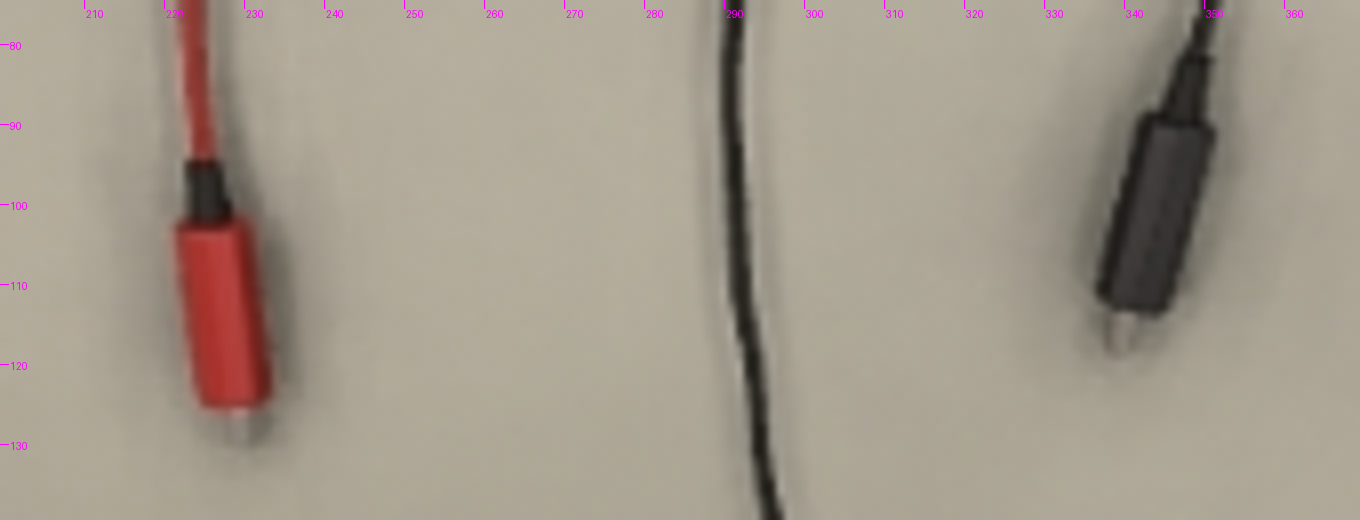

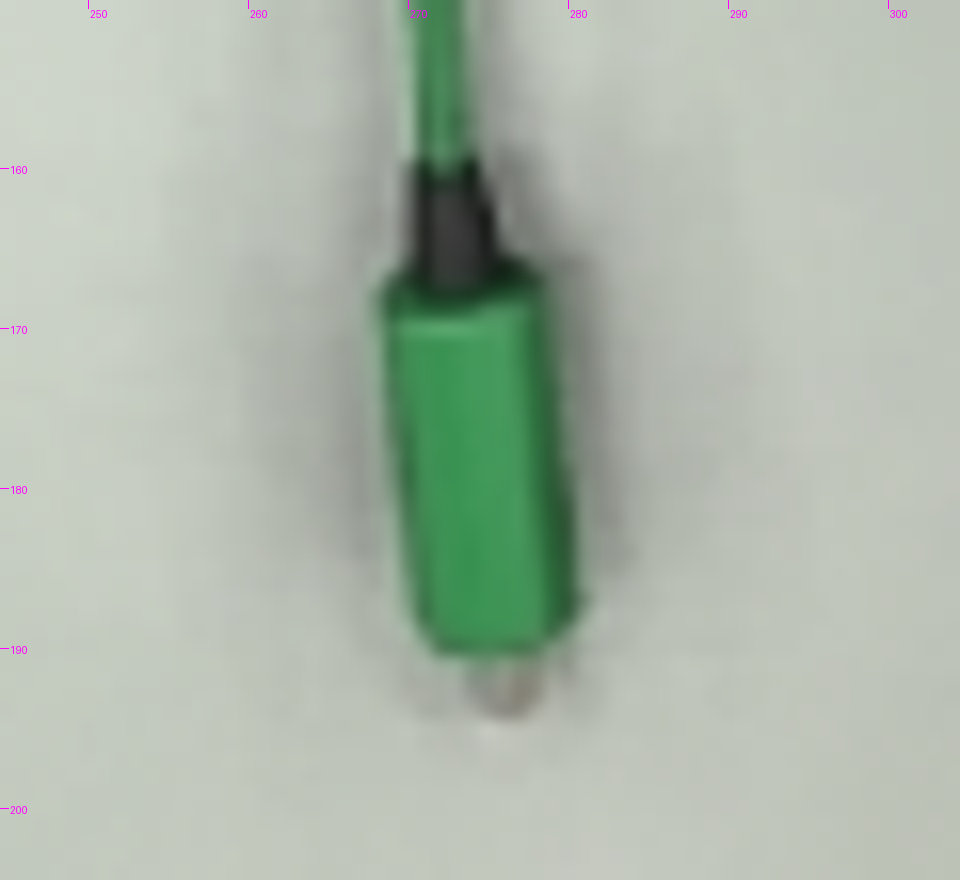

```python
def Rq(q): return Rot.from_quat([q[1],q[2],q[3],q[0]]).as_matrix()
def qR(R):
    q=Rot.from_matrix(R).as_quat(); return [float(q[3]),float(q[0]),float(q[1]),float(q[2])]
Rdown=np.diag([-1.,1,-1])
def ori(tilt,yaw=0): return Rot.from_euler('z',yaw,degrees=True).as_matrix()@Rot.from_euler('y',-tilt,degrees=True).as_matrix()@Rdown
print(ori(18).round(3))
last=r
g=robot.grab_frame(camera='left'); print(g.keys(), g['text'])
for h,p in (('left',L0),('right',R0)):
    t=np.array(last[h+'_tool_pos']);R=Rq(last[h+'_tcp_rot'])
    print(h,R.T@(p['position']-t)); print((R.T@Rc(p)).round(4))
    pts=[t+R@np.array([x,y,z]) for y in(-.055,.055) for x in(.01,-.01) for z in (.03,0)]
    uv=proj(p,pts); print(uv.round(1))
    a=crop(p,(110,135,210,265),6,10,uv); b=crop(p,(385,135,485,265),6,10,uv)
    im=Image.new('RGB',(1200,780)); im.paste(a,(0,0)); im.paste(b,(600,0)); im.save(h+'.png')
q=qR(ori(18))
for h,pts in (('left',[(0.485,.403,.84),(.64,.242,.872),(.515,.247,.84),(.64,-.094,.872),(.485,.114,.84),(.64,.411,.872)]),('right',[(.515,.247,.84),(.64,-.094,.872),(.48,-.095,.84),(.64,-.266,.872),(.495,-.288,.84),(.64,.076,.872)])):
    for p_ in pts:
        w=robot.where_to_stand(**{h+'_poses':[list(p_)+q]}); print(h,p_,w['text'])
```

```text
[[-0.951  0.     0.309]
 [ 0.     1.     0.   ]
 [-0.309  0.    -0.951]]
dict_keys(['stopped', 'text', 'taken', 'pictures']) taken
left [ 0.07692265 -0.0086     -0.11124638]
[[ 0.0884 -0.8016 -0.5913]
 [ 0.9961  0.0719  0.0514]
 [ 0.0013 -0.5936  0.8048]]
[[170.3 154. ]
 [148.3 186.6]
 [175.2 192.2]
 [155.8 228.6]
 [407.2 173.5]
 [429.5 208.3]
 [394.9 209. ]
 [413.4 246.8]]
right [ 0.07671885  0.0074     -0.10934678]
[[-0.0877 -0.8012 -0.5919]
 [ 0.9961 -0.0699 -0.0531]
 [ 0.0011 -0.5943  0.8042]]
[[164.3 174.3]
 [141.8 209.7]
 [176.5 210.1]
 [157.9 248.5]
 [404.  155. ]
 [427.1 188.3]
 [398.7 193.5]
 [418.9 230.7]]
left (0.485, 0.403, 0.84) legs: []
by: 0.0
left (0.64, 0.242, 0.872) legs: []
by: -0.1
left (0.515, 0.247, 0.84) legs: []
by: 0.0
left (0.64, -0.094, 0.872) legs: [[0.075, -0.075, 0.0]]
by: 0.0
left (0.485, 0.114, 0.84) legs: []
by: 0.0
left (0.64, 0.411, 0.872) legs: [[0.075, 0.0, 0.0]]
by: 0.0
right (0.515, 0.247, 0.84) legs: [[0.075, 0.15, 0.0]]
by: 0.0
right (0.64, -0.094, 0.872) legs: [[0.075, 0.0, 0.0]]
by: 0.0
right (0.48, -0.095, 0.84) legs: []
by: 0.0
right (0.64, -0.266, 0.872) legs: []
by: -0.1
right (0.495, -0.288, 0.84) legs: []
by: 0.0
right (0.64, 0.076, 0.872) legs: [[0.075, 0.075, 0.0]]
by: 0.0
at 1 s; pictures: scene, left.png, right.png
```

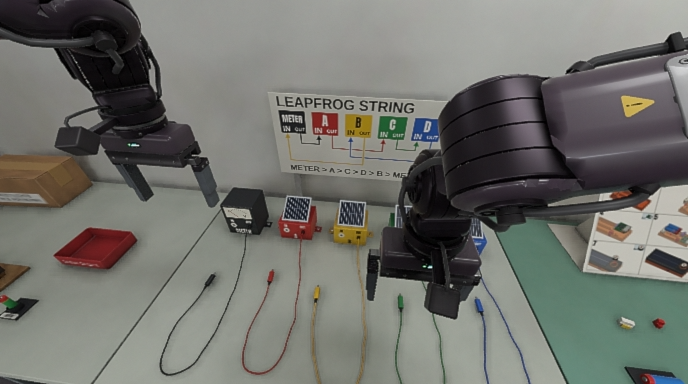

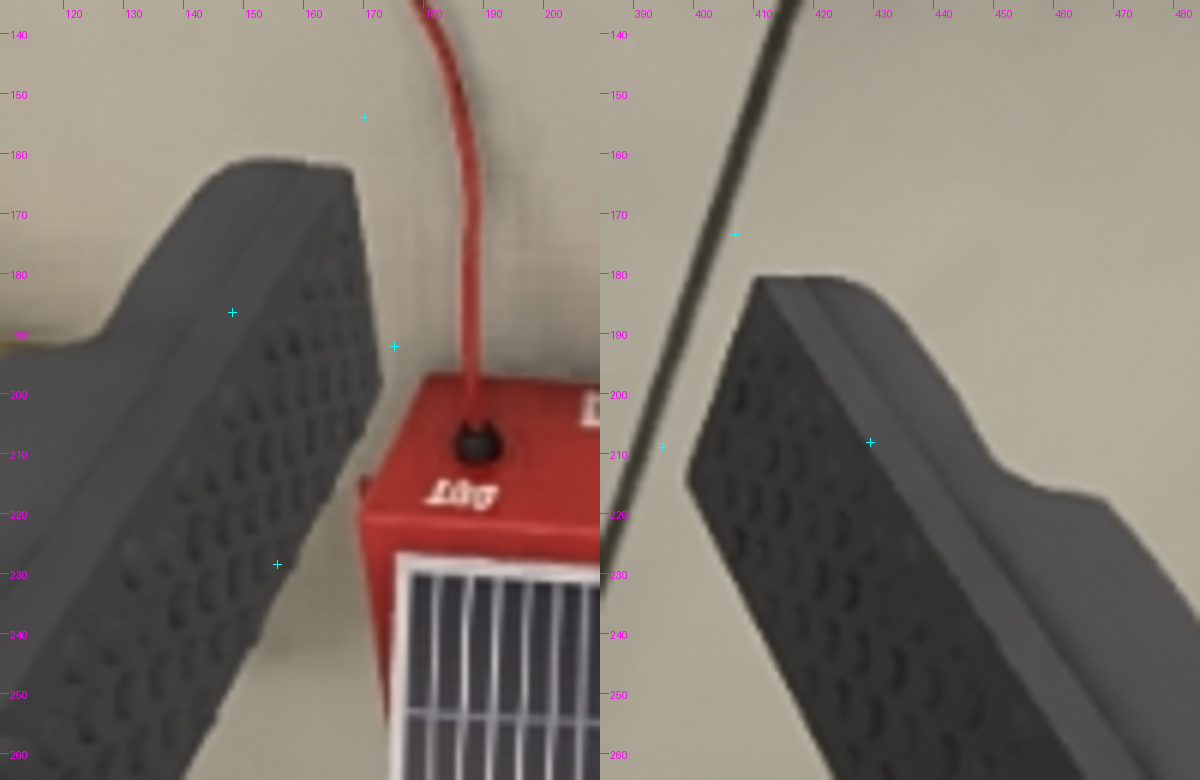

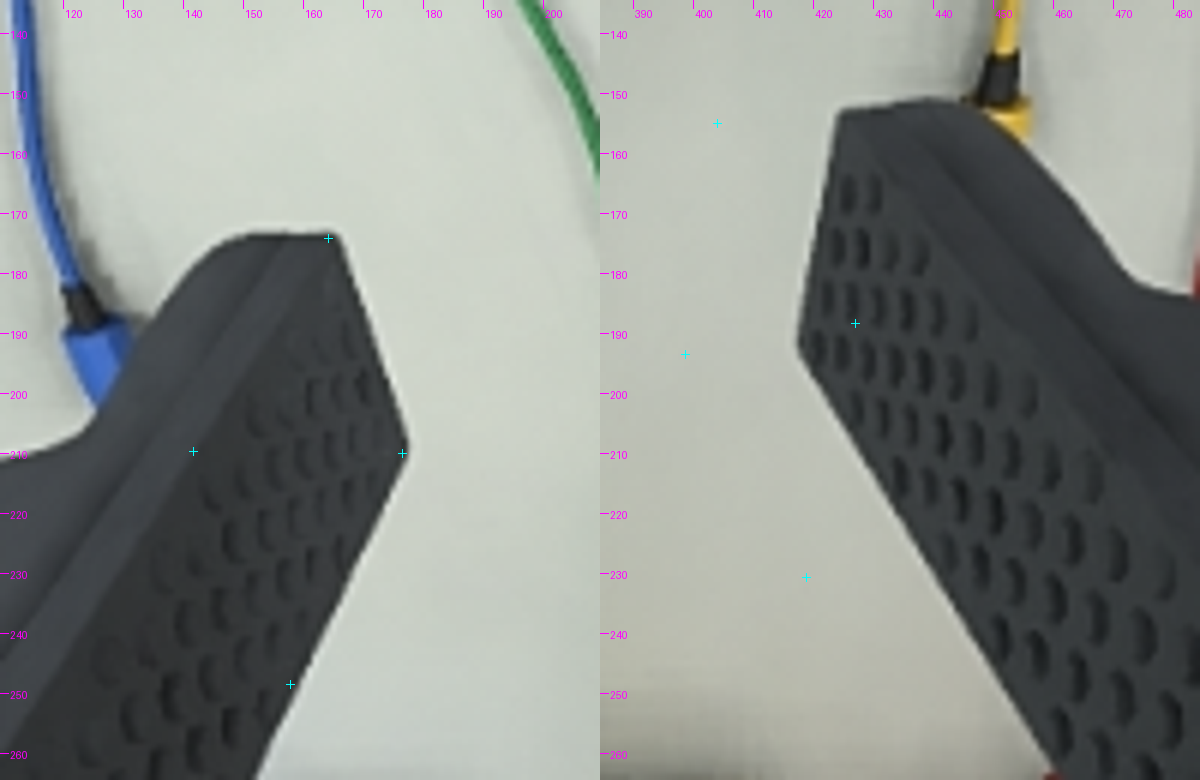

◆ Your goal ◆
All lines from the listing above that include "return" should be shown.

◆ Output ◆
def Rq(q): return Rot.from_quat([q[1],q[2],q[3],q[0]]).as_matrix()
    q=Rot.from_matrix(R).as_quat(); return [float(q[3]),float(q[0]),float(q[1]),float(q[2])]
def ori(tilt,yaw=0): return Rot.from_euler('z',yaw,degrees=True).as_matrix()@Rot.from_euler('y',-tilt,degrees=True).as_matrix()@Rdown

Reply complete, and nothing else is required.